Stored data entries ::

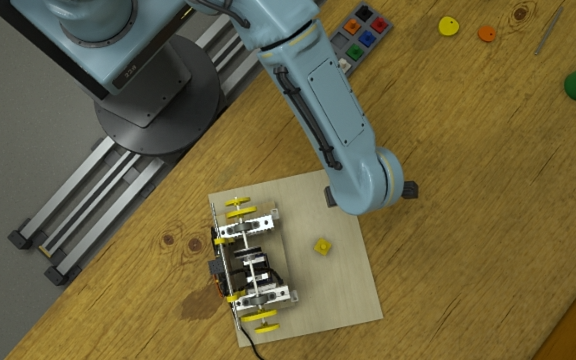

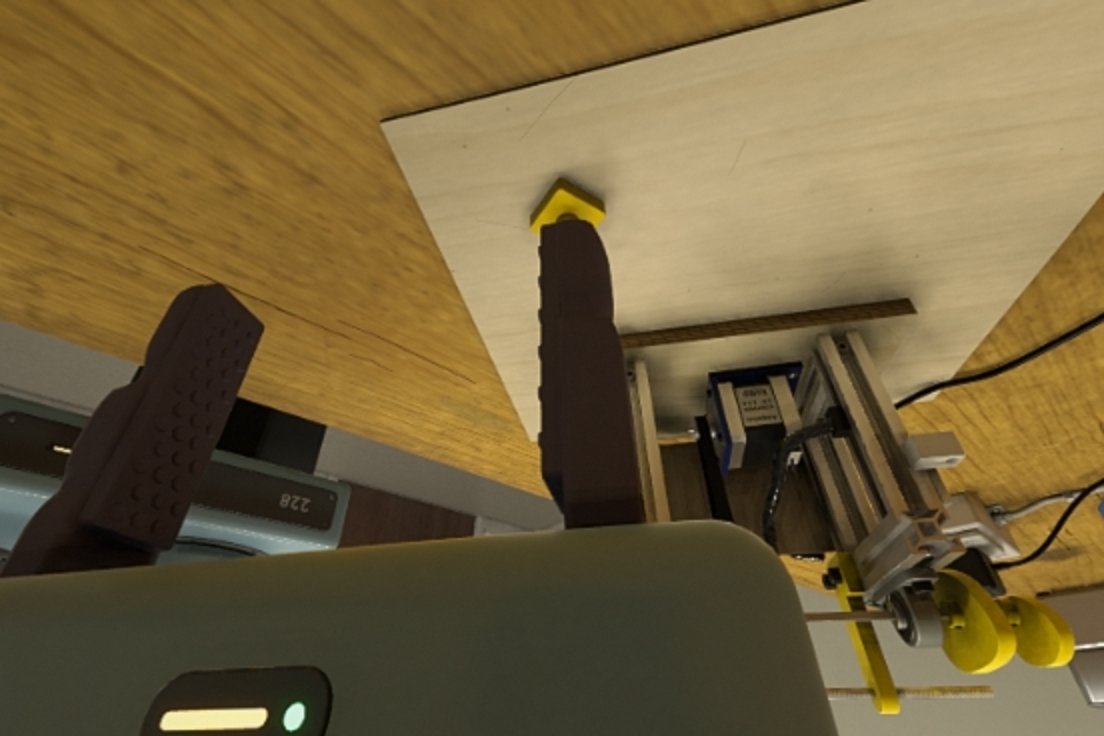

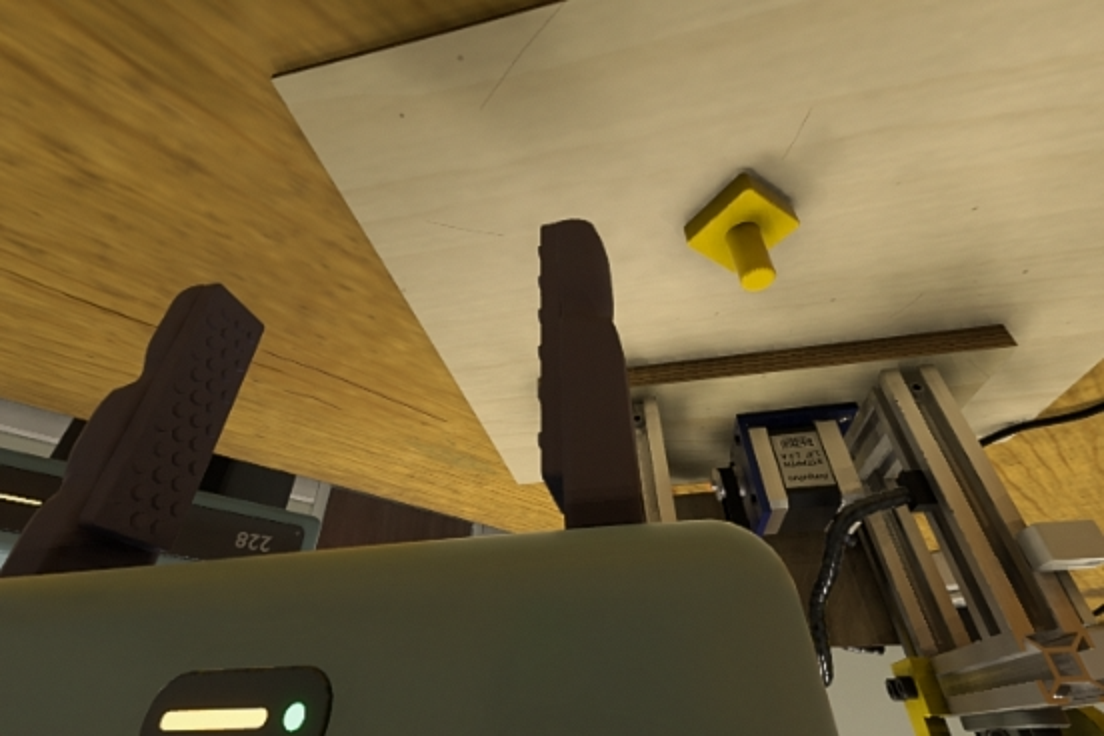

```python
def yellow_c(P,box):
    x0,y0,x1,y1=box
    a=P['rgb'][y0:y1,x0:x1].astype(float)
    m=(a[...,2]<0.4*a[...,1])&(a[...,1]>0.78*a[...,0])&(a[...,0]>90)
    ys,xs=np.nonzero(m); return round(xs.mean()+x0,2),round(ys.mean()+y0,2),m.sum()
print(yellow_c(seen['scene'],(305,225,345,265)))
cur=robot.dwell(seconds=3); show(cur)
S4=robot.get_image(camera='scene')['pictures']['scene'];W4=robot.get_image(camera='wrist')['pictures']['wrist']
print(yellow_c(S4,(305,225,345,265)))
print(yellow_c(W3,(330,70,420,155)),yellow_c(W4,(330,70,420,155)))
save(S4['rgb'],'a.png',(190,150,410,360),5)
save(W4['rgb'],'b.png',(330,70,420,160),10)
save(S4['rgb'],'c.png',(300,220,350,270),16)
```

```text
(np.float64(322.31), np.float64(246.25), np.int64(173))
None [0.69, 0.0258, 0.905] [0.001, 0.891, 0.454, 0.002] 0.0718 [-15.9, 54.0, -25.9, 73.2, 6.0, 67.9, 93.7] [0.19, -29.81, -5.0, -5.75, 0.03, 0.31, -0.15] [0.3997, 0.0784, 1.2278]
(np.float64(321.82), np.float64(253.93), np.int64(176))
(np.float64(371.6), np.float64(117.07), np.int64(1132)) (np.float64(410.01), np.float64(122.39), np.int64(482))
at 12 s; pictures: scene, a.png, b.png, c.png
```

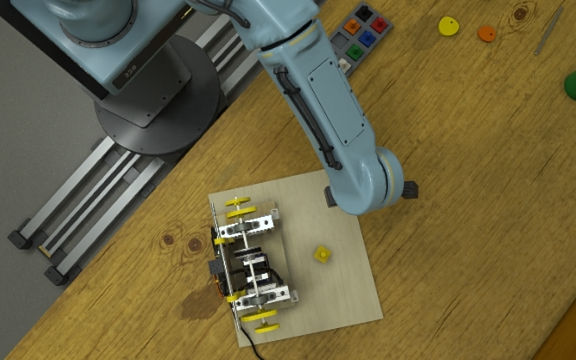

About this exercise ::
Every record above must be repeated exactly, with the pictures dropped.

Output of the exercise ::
```python
def yellow_c(P,box):
    x0,y0,x1,y1=box
    a=P['rgb'][y0:y1,x0:x1].astype(float)
    m=(a[...,2]<0.4*a[...,1])&(a[...,1]>0.78*a[...,0])&(a[...,0]>90)
    ys,xs=np.nonzero(m); return round(xs.mean()+x0,2),round(ys.mean()+y0,2),m.sum()
print(yellow_c(seen['scene'],(305,225,345,265)))
cur=robot.dwell(seconds=3); show(cur)
S4=robot.get_image(camera='scene')['pictures']['scene'];W4=robot.get_image(camera='wrist')['pictures']['wrist']
print(yellow_c(S4,(305,225,345,265)))
print(yellow_c(W3,(330,70,420,155)),yellow_c(W4,(330,70,420,155)))
save(S4['rgb'],'a.png',(190,150,410,360),5)
save(W4['rgb'],'b.png',(330,70,420,160),10)
save(S4['rgb'],'c.png',(300,220,350,270),16)
```

```text
(np.float64(322.31), np.float64(246.25), np.int64(173))
None [0.69, 0.0258, 0.905] [0.001, 0.891, 0.454, 0.002] 0.0718 [-15.9, 54.0, -25.9, 73.2, 6.0, 67.9, 93.7] [0.19, -29.81, -5.0, -5.75, 0.03, 0.31, -0.15] [0.3997, 0.0784, 1.2278]
(np.float64(321.82), np.float64(253.93), np.int64(176))
(np.float64(371.6), np.float64(117.07), np.int64(1132)) (np.float64(410.01), np.float64(122.39), np.int64(482))
at 12 s; pictures: scene, a.png, b.png, c.png
```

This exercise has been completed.